Let’s start with baseball. If you have a vote for who goes into the Hall, and you did not vote for either Robbie Alomar or Bert Blyleven, you are an idiot. You obviously do not understand the game of baseball and fall victim to the usual media bias of letting your own personal feelings interfere with doing your job. Impartial? Unbiased? Look, I’m not a journalist, but I know what those words mean. I also know that if you are in the business of reporting or writing on the news, sports, etc., then those words are words to live by. If you are a professional. If you did not vote for one of the greatest second baseman in the history of the game because in the heat of the playoff chase in 1996 he spit in the face of an umpire…then you are an idiot. That Hall is full of players, owners, and broadcasters who have done wayyyyyy worse things then Alomar. I provide you with a few:

— Ty Cobb: considered by many to be one of the top 3 greatest players to ever play the game. Also, one of the most nasty, despicable men you would ever not want to meet. A fervent racist, he once said he would never play with a black player, and a notorious dirty player. If today’s players did some of the things Ol’ Tyrus did, they would most certainly never play the game again…and he’s in the Hall of Fame.
— Mickey Mantle: Yankee centerfielder who replaced Joe Dimaggio and one of the most feared hitters of the 50’s and 60’s. Also, a raging alcoholic who lived his life with no regard for himself, his team mates, or rules of decency…he’s in the Hall of Fame.
— Juan Marichal: one of the most intimidating pitchers of his era. Also took a baseball bat to the head of Dodger catcher Johnny Roseboro when he came to bat in the 1965 season. Not once, not twice, but three times. Look, I don’t know John Hircshbeck, but I feel pretty confident in saying that he would probably prefer a spit in the face as opposed to a Louisville slugger to the head. Marichal’s in the Hall.
— Reggie Jackson: one of the game’s all-time greatest personalities and feared hitter. Hit over 500 homeruns and was the self acclaimed “straw that stirred the drink” on the Yankee world championship teams of the 1970’s. And a terrible team mate, an insubordinate player who once went after his manager during a game, and an all around World Class JERK! He’s in Cooperstown.

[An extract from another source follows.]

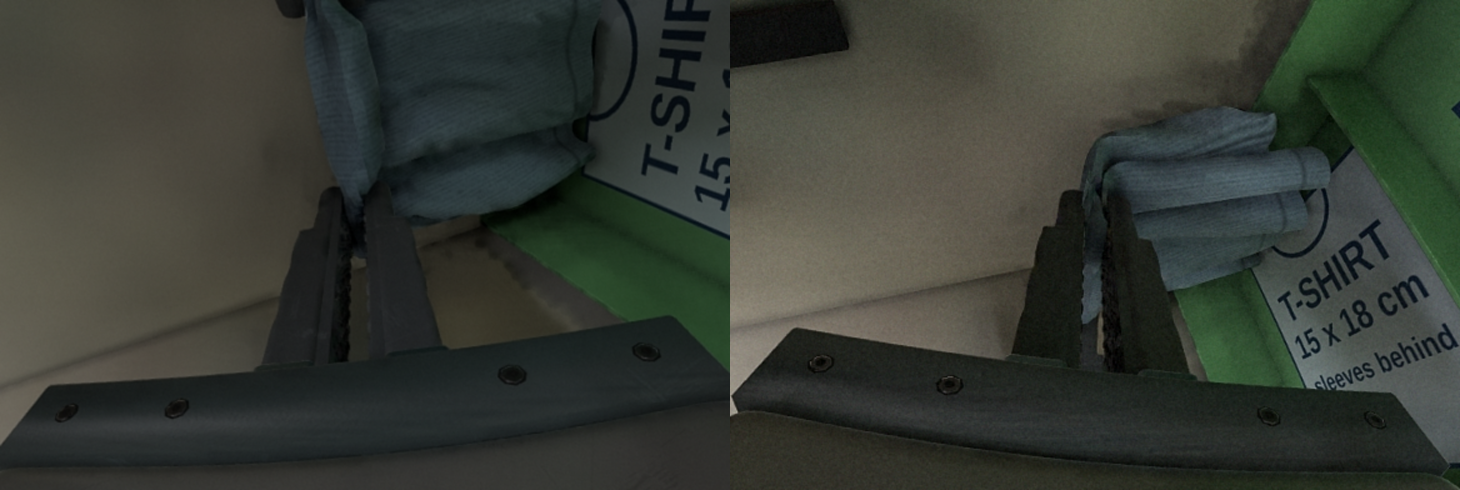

Look, I could go on all day, baseball history is littered with these guys. But they’re also filled with the good guys, of which Robbie is one. He was a great player who had one bad 5 minute stretch in 1996. He’s made amends. When he was with the Toronto Blue Jays in their hey day, he was their Derek Jeter. The player who hated, only because he wore the wrong uniform. But you know that the only reason he didn’t get the mandatory 75% of the vote, was because idiotic baseball writers can’t put their own personal feelings aside, which they are supposed to do, and forget what Robbie did up at Skydome.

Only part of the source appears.